Kahramanmaraş mutfağının simgesi haline gelen Maraş tarhanası, besleyici özelliği ve çeşitliliğiyle öne çıkıyor. Asırlardır şehrin sofralarında yer alan bu geleneksel lezzet, hem kültürel kimliğin hem de tarihi mirasın güçlü bir temsilcisi olarak varlığını sürdürüyor.
Osmanlı Ordusunun Enerji Kaynağı
Tarihsel kayıtlara göre Yavuz Sultan Selim’in Mısır seferi sırasında ordunun temel besin maddelerinden biri Maraş tarhanasıydı. Uzun süre tokluk sağlayan ve enerji veren bu gıda, o dönemden bugüne uzanan bir dayanıklılık hikâyesi taşıyor. Organik yapısıyla dört mevsim tüketilebilen tarhana, askerlerin olduğu kadar günümüzde de halkın vazgeçilmezleri arasında.

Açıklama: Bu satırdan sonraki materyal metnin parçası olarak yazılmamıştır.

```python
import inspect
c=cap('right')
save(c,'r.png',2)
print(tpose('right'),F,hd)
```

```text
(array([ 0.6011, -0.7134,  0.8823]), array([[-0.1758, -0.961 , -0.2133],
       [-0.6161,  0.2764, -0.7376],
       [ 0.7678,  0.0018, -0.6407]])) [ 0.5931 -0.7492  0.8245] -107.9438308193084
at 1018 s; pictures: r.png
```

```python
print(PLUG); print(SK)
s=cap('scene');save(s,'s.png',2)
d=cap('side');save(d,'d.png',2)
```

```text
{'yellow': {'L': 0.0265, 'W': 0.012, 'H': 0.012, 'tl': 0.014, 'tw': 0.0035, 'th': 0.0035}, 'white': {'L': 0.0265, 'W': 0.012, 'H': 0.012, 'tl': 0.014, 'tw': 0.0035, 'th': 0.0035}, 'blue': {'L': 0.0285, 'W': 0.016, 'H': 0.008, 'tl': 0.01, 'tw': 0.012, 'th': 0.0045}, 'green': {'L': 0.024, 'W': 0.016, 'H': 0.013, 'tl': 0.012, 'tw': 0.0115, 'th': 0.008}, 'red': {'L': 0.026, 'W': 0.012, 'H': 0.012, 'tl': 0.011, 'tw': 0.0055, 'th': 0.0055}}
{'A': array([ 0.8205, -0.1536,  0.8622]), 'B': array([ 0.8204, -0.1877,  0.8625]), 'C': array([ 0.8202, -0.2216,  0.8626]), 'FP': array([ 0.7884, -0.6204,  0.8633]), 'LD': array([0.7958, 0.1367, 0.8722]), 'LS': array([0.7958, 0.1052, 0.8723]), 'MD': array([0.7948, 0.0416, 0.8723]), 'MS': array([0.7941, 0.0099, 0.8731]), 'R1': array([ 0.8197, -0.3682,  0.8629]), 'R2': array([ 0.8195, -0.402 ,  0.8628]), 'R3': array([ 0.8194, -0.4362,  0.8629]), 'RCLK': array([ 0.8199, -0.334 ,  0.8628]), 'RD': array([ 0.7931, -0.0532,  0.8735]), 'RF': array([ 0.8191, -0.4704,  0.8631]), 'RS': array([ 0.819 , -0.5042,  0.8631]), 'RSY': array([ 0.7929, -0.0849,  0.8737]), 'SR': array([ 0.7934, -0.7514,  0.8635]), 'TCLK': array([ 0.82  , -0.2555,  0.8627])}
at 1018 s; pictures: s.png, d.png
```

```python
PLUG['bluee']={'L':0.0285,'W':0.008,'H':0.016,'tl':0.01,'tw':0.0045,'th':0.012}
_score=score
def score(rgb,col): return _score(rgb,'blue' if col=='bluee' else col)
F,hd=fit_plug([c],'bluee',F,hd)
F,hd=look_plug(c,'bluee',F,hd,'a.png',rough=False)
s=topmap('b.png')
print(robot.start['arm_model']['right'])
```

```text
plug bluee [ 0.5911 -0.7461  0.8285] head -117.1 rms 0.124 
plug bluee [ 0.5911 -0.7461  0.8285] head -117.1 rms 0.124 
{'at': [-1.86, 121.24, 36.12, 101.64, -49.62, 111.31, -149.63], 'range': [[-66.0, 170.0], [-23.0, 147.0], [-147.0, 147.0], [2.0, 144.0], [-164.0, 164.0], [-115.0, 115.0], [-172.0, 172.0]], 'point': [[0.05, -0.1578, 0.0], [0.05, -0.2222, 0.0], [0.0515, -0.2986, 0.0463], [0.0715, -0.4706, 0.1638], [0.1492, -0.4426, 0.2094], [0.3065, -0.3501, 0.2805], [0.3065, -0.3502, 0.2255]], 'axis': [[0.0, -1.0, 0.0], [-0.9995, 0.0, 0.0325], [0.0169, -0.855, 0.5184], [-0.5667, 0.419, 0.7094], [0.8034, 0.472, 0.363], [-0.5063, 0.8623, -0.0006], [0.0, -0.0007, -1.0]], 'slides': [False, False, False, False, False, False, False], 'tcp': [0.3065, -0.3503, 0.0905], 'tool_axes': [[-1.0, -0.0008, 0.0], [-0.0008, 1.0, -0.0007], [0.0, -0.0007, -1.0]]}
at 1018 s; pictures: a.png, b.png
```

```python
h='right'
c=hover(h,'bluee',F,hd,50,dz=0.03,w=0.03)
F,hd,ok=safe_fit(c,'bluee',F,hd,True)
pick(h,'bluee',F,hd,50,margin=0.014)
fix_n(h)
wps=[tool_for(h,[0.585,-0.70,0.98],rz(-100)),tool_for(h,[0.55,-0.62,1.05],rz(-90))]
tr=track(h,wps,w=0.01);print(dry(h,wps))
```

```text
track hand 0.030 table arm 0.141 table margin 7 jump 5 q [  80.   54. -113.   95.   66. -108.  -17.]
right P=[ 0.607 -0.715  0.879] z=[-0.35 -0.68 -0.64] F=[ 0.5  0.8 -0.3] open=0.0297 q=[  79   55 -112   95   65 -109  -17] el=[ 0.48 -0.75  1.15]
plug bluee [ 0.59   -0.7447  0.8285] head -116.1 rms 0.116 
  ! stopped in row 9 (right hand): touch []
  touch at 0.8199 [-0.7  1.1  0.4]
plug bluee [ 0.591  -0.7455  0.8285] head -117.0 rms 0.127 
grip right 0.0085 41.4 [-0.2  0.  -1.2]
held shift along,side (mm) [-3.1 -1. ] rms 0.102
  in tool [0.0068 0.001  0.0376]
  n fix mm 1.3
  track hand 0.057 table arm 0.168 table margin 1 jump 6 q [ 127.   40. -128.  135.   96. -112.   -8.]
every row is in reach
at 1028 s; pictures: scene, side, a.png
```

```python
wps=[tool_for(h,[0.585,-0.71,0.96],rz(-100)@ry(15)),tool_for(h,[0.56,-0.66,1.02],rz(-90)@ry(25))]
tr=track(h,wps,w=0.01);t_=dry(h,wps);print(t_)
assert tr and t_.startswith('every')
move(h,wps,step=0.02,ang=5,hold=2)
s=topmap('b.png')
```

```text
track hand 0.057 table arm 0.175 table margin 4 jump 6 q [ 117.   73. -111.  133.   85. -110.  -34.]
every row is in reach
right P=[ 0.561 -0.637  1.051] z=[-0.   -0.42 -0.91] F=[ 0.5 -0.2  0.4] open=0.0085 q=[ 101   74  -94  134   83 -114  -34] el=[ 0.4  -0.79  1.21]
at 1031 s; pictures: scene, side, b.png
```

İmece Geleneğiyle Üretiliyor
Maraş tarhanası, kabuğu ayrılmış döğmenin pilav gibi pişirilip soğutulması, ardından özel yoğurtla karıştırılarak güneşte kurutulmasıyla hazırlanıyor. Yaz aylarında ailelerin bir araya gelerek imece usulüyle ürettiği tarhana, yalnızca bir yiyecek değil, aynı zamanda toplumsal dayanışmayı güçlendiren bir gelenek olarak da önem taşıyor.
Tarhananın Zengin Çeşitleri
Kahramanmaraş tarhanası, yalnızca klasik haliyle değil; biberli, bademli, yanık ve çorbalık sıkma gibi farklı türleriyle de sofraları süslüyor. Bu çeşitler, buğday yarması ve yoğurdun uyumundan doğuyor. Üretim sürecinde pişirilmeden hazırlanan yoğurt, tarhananın probiyotik değerini koruyarak sağlık açısından da önemli bir besin olmasını sağlıyor.